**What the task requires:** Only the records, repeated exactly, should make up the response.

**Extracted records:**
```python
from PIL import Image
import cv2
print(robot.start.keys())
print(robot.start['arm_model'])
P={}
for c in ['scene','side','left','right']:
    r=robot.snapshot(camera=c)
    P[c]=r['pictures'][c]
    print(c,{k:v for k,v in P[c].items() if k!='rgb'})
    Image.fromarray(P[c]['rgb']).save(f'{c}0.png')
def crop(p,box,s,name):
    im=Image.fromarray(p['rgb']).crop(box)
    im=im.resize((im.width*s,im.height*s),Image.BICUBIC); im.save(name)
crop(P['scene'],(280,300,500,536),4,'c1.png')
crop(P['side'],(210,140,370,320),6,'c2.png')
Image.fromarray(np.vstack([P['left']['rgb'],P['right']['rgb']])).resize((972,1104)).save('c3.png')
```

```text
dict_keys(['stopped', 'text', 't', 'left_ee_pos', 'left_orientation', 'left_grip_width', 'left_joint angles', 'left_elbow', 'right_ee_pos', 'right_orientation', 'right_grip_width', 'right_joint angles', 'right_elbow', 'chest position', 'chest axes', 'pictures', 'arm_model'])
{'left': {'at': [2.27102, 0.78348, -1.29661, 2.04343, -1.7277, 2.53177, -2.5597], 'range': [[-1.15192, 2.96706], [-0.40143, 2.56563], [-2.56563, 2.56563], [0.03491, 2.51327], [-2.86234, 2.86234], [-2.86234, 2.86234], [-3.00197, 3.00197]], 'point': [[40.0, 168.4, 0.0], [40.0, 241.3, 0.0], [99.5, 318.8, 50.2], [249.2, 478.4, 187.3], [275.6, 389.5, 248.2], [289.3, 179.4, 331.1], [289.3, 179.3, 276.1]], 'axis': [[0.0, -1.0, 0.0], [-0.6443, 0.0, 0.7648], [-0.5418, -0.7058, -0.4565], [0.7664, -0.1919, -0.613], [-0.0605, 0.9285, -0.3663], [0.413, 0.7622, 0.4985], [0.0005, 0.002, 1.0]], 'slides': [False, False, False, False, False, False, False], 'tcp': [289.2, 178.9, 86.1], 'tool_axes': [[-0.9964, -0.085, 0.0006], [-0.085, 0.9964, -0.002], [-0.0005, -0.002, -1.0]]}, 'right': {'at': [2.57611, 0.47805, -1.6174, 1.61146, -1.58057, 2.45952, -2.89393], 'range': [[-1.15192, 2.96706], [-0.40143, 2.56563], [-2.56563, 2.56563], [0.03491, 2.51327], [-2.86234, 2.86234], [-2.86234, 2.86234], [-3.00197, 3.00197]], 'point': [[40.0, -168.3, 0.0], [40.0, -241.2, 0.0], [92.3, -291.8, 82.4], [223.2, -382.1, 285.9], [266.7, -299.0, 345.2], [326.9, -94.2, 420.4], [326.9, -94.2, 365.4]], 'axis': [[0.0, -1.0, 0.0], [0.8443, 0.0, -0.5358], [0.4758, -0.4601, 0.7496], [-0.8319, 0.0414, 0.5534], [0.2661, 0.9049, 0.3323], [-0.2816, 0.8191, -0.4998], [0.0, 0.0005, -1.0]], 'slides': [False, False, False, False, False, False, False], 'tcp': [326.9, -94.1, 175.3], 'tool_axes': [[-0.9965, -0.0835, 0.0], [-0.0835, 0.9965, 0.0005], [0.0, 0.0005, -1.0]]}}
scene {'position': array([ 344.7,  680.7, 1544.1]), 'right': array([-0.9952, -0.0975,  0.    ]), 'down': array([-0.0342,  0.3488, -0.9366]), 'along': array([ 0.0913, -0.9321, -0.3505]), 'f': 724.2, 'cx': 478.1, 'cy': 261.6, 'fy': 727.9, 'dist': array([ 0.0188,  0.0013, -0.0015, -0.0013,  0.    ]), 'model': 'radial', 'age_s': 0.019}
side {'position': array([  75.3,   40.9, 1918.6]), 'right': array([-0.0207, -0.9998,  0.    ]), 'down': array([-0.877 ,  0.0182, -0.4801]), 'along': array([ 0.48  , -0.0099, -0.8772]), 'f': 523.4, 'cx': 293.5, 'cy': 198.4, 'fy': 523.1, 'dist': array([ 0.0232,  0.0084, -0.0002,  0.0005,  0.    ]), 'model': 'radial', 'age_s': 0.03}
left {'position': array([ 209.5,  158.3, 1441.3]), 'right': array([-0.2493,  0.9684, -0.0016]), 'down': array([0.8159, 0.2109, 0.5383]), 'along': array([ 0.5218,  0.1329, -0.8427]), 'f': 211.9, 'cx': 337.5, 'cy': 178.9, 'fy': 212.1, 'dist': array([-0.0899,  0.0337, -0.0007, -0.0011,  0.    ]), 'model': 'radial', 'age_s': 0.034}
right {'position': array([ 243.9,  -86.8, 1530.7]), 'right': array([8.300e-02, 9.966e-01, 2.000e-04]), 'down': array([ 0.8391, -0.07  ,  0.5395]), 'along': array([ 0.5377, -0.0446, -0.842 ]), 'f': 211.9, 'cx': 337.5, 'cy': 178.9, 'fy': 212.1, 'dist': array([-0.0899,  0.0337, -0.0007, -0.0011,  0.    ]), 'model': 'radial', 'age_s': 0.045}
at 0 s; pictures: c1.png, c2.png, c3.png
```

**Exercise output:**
```python
from PIL import Image
import cv2
print(robot.start.keys())
print(robot.start['arm_model'])
P={}
for c in ['scene','side','left','right']:
    r=robot.snapshot(camera=c)
    P[c]=r['pictures'][c]
    print(c,{k:v for k,v in P[c].items() if k!='rgb'})
    Image.fromarray(P[c]['rgb']).save(f'{c}0.png')
def crop(p,box,s,name):
    im=Image.fromarray(p['rgb']).crop(box)
    im=im.resize((im.width*s,im.height*s),Image.BICUBIC); im.save(name)
crop(P['scene'],(280,300,500,536),4,'c1.png')
crop(P['side'],(210,140,370,320),6,'c2.png')
Image.fromarray(np.vstack([P['left']['rgb'],P['right']['rgb']])).resize((972,1104)).save('c3.png')
```

```text
dict_keys(['stopped', 'text', 't', 'left_ee_pos', 'left_orientation', 'left_grip_width', 'left_joint angles', 'left_elbow', 'right_ee_pos', 'right_orientation', 'right_grip_width', 'right_joint angles', 'right_elbow', 'chest position', 'chest axes', 'pictures', 'arm_model'])
{'left': {'at': [2.27102, 0.78348, -1.29661, 2.04343, -1.7277, 2.53177, -2.5597], 'range': [[-1.15192, 2.96706], [-0.40143, 2.56563], [-2.56563, 2.56563], [0.03491, 2.51327], [-2.86234, 2.86234], [-2.86234, 2.86234], [-3.00197, 3.00197]], 'point': [[40.0, 168.4, 0.0], [40.0, 241.3, 0.0], [99.5, 318.8, 50.2], [249.2, 478.4, 187.3], [275.6, 389.5, 248.2], [289.3, 179.4, 331.1], [289.3, 179.3, 276.1]], 'axis': [[0.0, -1.0, 0.0], [-0.6443, 0.0, 0.7648], [-0.5418, -0.7058, -0.4565], [0.7664, -0.1919, -0.613], [-0.0605, 0.9285, -0.3663], [0.413, 0.7622, 0.4985], [0.0005, 0.002, 1.0]], 'slides': [False, False, False, False, False, False, False], 'tcp': [289.2, 178.9, 86.1], 'tool_axes': [[-0.9964, -0.085, 0.0006], [-0.085, 0.9964, -0.002], [-0.0005, -0.002, -1.0]]}, 'right': {'at': [2.57611, 0.47805, -1.6174, 1.61146, -1.58057, 2.45952, -2.89393], 'range': [[-1.15192, 2.96706], [-0.40143, 2.56563], [-2.56563, 2.56563], [0.03491, 2.51327], [-2.86234, 2.86234], [-2.86234, 2.86234], [-3.00197, 3.00197]], 'point': [[40.0, -168.3, 0.0], [40.0, -241.2, 0.0], [92.3, -291.8, 82.4], [223.2, -382.1, 285.9], [266.7, -299.0, 345.2], [326.9, -94.2, 420.4], [326.9, -94.2, 365.4]], 'axis': [[0.0, -1.0, 0.0], [0.8443, 0.0, -0.5358], [0.4758, -0.4601, 0.7496], [-0.8319, 0.0414, 0.5534], [0.2661, 0.9049, 0.3323], [-0.2816, 0.8191, -0.4998], [0.0, 0.0005, -1.0]], 'slides': [False, False, False, False, False, False, False], 'tcp': [326.9, -94.1, 175.3], 'tool_axes': [[-0.9965, -0.0835, 0.0], [-0.0835, 0.9965, 0.0005], [0.0, 0.0005, -1.0]]}}
scene {'position': array([ 344.7,  680.7, 1544.1]), 'right': array([-0.9952, -0.0975,  0.    ]), 'down': array([-0.0342,  0.3488, -0.9366]), 'along': array([ 0.0913, -0.9321, -0.3505]), 'f': 724.2, 'cx': 478.1, 'cy': 261.6, 'fy': 727.9, 'dist': array([ 0.0188,  0.0013, -0.0015, -0.0013,  0.    ]), 'model': 'radial', 'age_s': 0.019}
side {'position': array([  75.3,   40.9, 1918.6]), 'right': array([-0.0207, -0.9998,  0.    ]), 'down': array([-0.877 ,  0.0182, -0.4801]), 'along': array([ 0.48  , -0.0099, -0.8772]), 'f': 523.4, 'cx': 293.5, 'cy': 198.4, 'fy': 523.1, 'dist': array([ 0.0232,  0.0084, -0.0002,  0.0005,  0.    ]), 'model': 'radial', 'age_s': 0.03}
left {'position': array([ 209.5,  158.3, 1441.3]), 'right': array([-0.2493,  0.9684, -0.0016]), 'down': array([0.8159, 0.2109, 0.5383]), 'along': array([ 0.5218,  0.1329, -0.8427]), 'f': 211.9, 'cx': 337.5, 'cy': 178.9, 'fy': 212.1, 'dist': array([-0.0899,  0.0337, -0.0007, -0.0011,  0.    ]), 'model': 'radial', 'age_s': 0.034}
right {'position': array([ 243.9,  -86.8, 1530.7]), 'right': array([8.300e-02, 9.966e-01, 2.000e-04]), 'down': array([ 0.8391, -0.07  ,  0.5395]), 'along': array([ 0.5377, -0.0446, -0.842 ]), 'f': 211.9, 'cx': 337.5, 'cy': 178.9, 'fy': 212.1, 'dist': array([-0.0899,  0.0337, -0.0007, -0.0011,  0.    ]), 'model': 'radial', 'age_s': 0.045}
at 0 s; pictures: c1.png, c2.png, c3.png
```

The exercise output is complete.